Kuloa usambarensis

Scientific classification
- Kingdom: Plantae
- Clade: Tracheophytes
- Clade: Angiosperms
- Clade: Magnoliids
- Order: Laurales
- Family: Lauraceae
- Genus: Kuloa
- Species: K. usambarensis
- Binomial name: Kuloa usambarensis (Engl.) Trofimov & Rohwer
- Synonyms: Ocotea usambarensis Engl.

= Kuloa usambarensis =

- Genus: Kuloa
- Species: usambarensis
- Authority: (Engl.) Trofimov & Rohwer
- Synonyms: Ocotea usambarensis Engl.

Species of tree

Kuloa usambarensis (synonym Ocotea usambarensis) is a species of tree in the laurel family (Lauraceae). It is native to eastern Africa in Kenya, Tanga Region of Tanzania, and locally in Uganda, where it occurs at 1600–2600 m elevation in high rainfall Afromontane cloud forest. Common names include East African camphorwood, mkulo (Tanzania), mwiha (Uganda), muwong, muthaiti, and maasi.

==Description==
It is a large evergreen tree growing to 35 m (exceptionally 45 m) tall, with fast growth (up to 2 m per year) when young.
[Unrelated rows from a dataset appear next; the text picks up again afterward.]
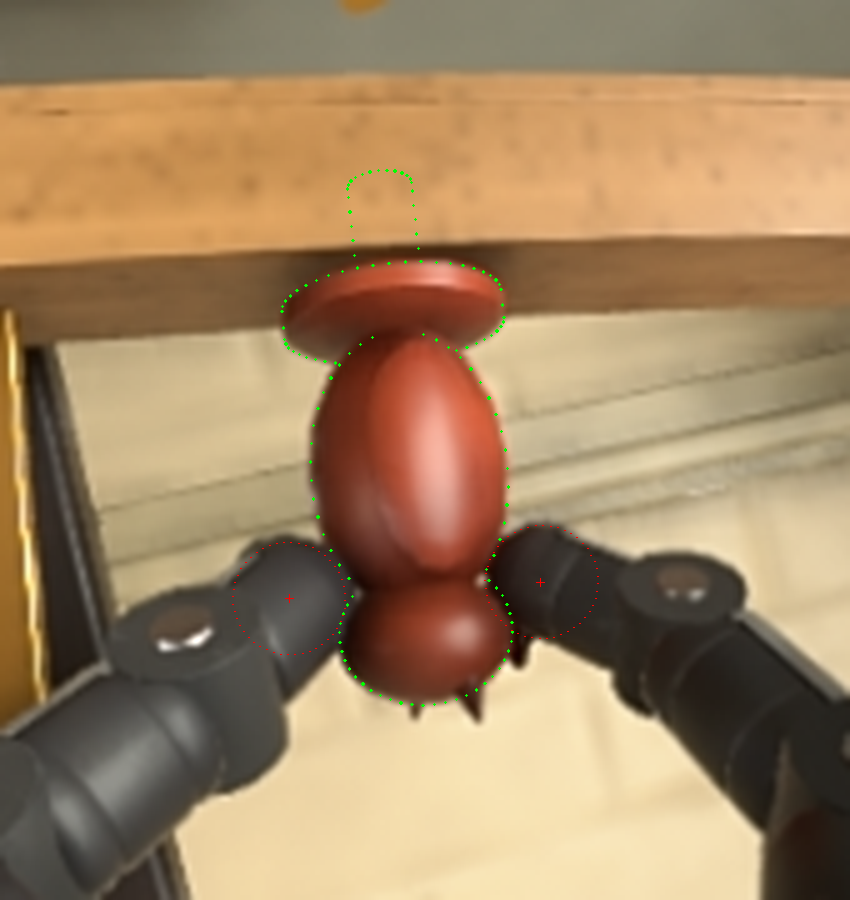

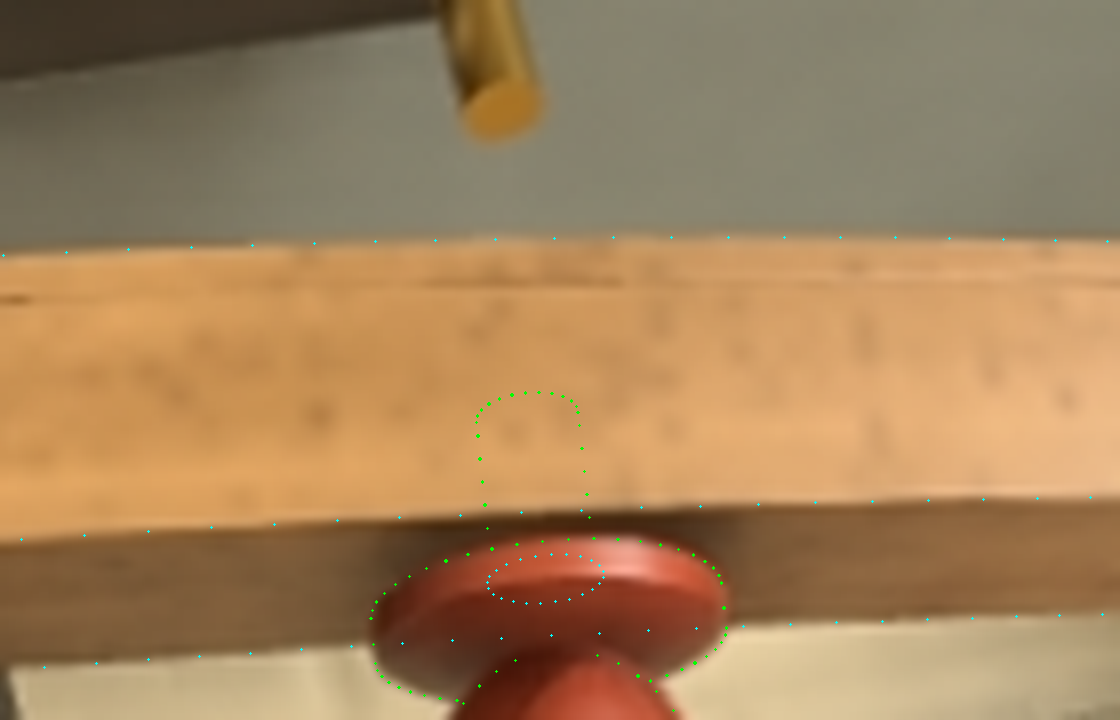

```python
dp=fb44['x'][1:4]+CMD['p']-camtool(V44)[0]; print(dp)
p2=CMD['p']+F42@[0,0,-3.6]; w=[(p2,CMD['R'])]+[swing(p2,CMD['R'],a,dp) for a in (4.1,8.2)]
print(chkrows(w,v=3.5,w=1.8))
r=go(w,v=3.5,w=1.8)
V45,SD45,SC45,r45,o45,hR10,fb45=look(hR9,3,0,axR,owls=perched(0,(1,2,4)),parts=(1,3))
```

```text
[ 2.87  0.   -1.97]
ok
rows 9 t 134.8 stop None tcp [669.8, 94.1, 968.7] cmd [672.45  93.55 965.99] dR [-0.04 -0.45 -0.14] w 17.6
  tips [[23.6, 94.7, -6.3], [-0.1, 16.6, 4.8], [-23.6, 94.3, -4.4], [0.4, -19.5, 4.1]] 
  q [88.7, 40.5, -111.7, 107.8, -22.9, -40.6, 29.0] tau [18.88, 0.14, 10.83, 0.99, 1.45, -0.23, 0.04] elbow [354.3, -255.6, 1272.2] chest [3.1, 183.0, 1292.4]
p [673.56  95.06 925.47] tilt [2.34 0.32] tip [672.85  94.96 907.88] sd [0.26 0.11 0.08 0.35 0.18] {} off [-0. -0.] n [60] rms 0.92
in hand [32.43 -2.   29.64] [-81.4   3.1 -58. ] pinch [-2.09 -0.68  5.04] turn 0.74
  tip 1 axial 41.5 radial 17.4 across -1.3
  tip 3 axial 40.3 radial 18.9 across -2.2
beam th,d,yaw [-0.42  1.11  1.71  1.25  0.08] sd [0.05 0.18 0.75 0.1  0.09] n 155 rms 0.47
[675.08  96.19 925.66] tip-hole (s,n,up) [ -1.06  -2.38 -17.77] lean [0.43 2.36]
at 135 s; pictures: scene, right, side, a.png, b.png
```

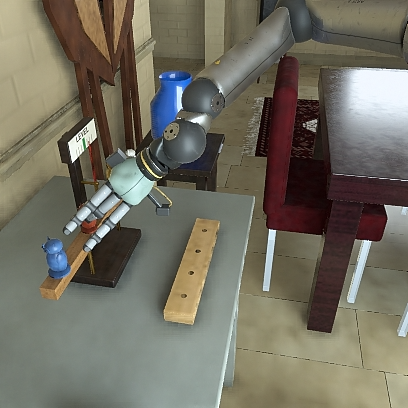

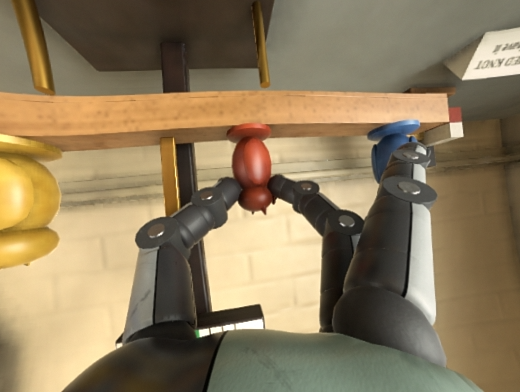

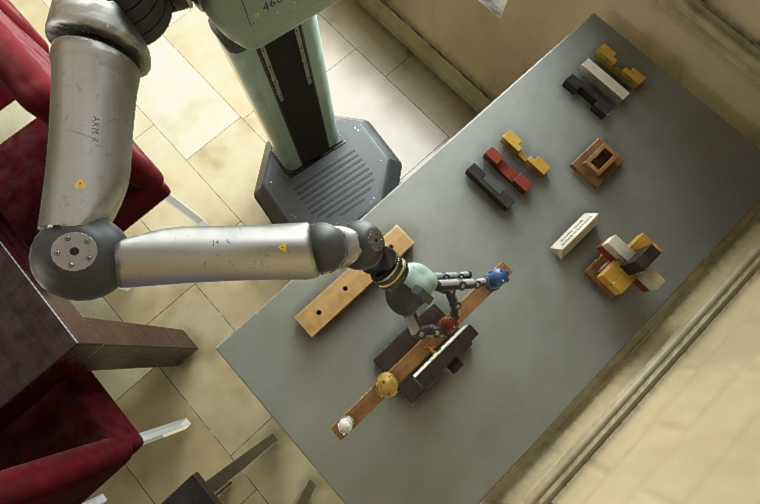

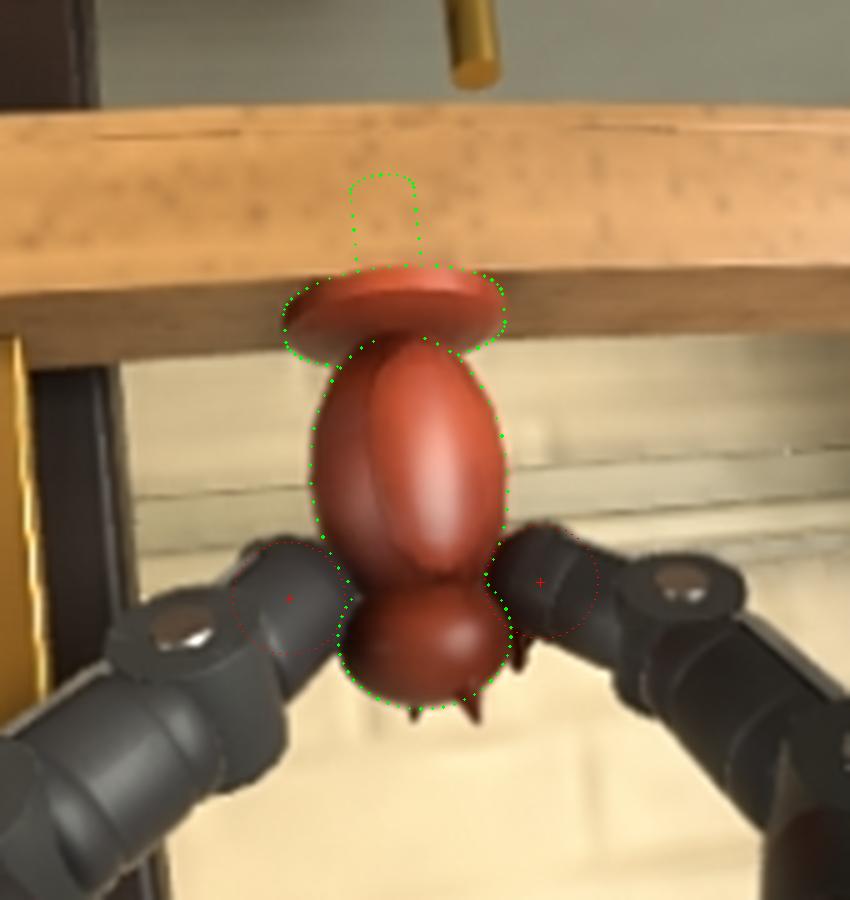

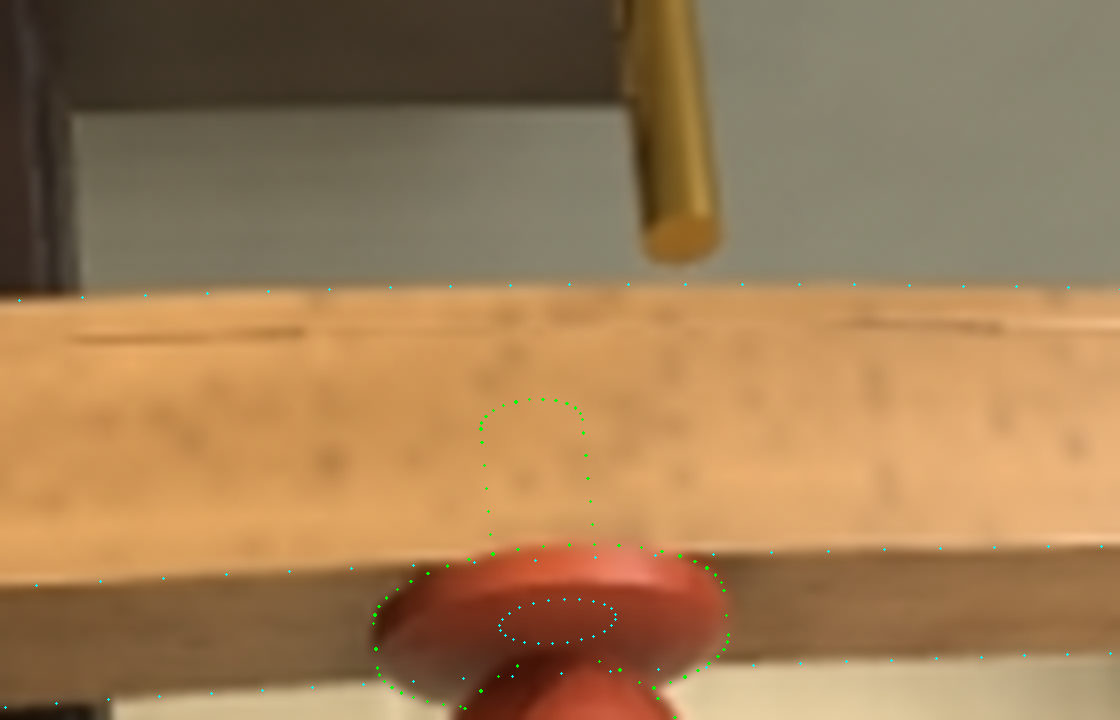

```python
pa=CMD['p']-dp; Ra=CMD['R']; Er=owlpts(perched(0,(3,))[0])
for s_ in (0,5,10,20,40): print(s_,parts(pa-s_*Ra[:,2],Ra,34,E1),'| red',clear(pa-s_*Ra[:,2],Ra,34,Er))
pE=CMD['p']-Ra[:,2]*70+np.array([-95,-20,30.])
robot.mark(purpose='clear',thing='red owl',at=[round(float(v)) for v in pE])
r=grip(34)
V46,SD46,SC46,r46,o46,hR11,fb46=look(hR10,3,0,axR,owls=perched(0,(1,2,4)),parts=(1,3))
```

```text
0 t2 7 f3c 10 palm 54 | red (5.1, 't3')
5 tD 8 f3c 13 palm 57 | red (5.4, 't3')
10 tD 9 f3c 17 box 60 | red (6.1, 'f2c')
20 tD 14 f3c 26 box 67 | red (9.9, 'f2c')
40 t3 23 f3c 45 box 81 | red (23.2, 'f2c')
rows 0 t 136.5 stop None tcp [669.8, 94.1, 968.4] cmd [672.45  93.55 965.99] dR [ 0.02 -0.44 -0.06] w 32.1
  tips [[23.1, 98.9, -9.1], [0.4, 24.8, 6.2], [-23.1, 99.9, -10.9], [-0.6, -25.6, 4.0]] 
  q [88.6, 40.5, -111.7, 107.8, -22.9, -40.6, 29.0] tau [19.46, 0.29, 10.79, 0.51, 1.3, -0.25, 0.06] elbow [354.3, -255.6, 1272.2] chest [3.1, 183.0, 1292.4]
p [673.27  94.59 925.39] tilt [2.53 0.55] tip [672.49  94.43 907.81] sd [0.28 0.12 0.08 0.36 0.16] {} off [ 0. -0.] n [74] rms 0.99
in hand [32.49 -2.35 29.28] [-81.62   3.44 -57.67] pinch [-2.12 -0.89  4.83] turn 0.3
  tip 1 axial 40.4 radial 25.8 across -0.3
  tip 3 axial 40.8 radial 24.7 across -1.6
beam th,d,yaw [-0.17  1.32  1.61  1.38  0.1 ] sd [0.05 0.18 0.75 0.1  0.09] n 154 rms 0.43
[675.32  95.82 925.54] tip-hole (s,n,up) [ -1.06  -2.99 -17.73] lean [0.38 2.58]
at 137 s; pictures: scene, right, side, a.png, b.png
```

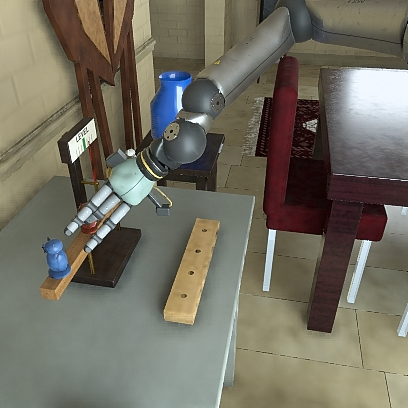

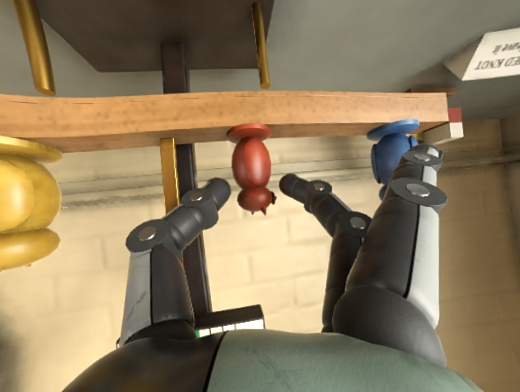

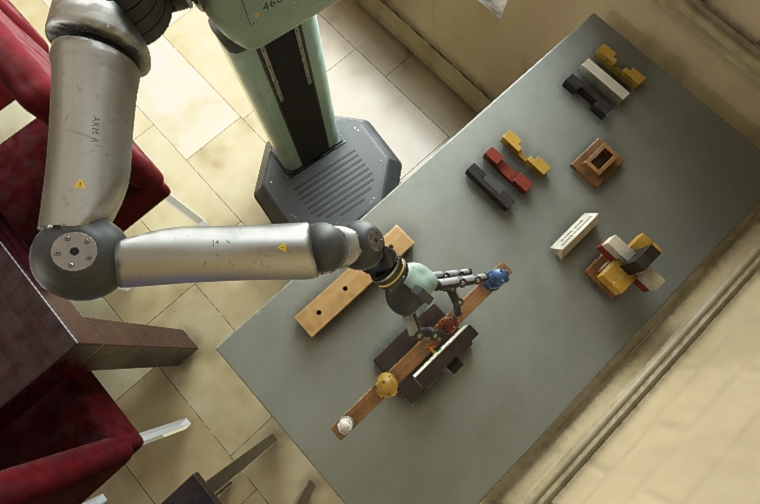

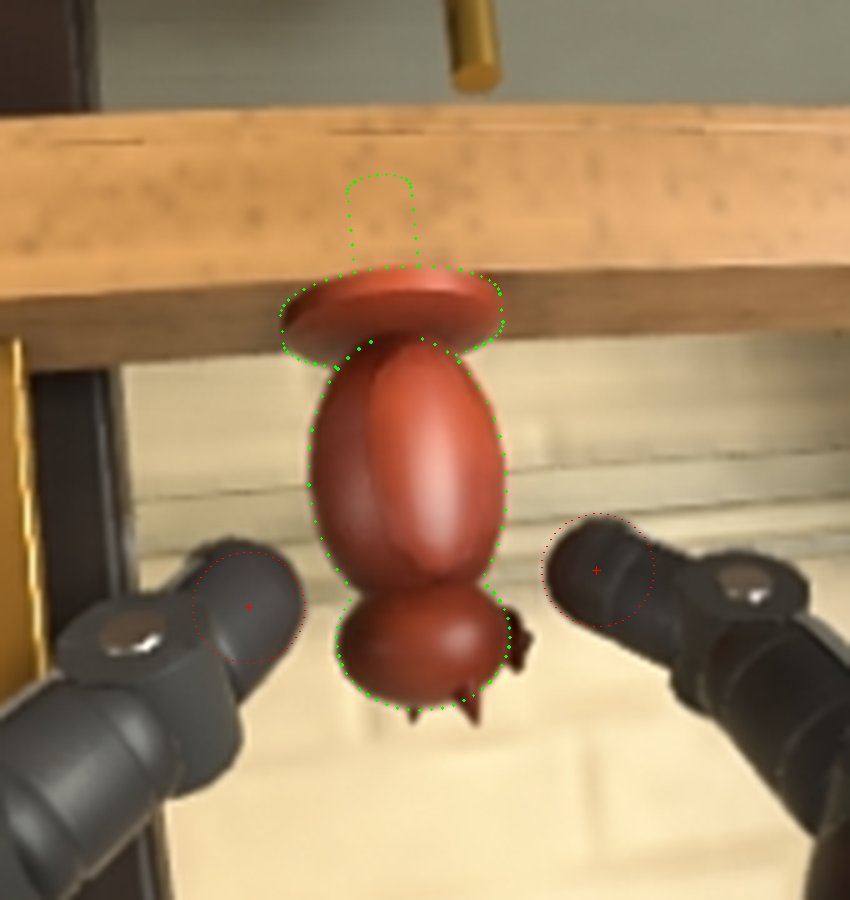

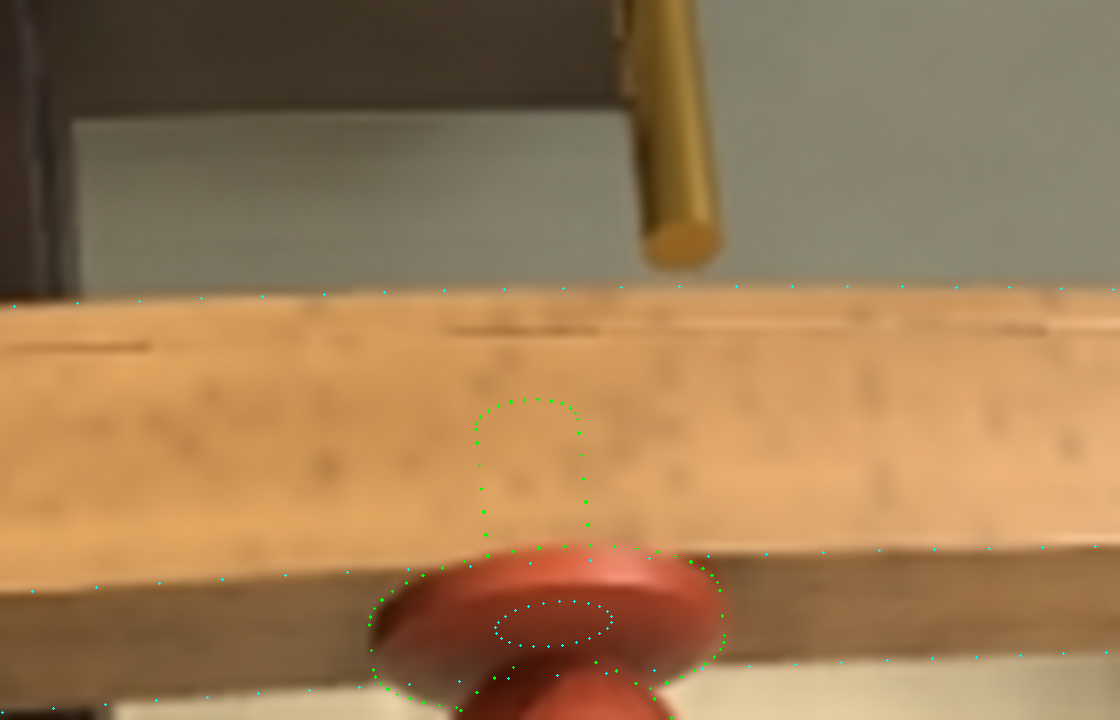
The leaves are opposite (sometimes alternate on fast-growing stems), elliptic to oval, 4–16 cm long and 2.5–9 cm wide, dark green above, pale below, with an entire margin and an acuminate apex. The foliage has a distinct scent of camphor. The flowers are inconspicuous, greenish-yellow; the fruit is a small drupe 1 cm long.

==Uses==
It is an important timber tree, valued for the resistance of its wood to fungal decay.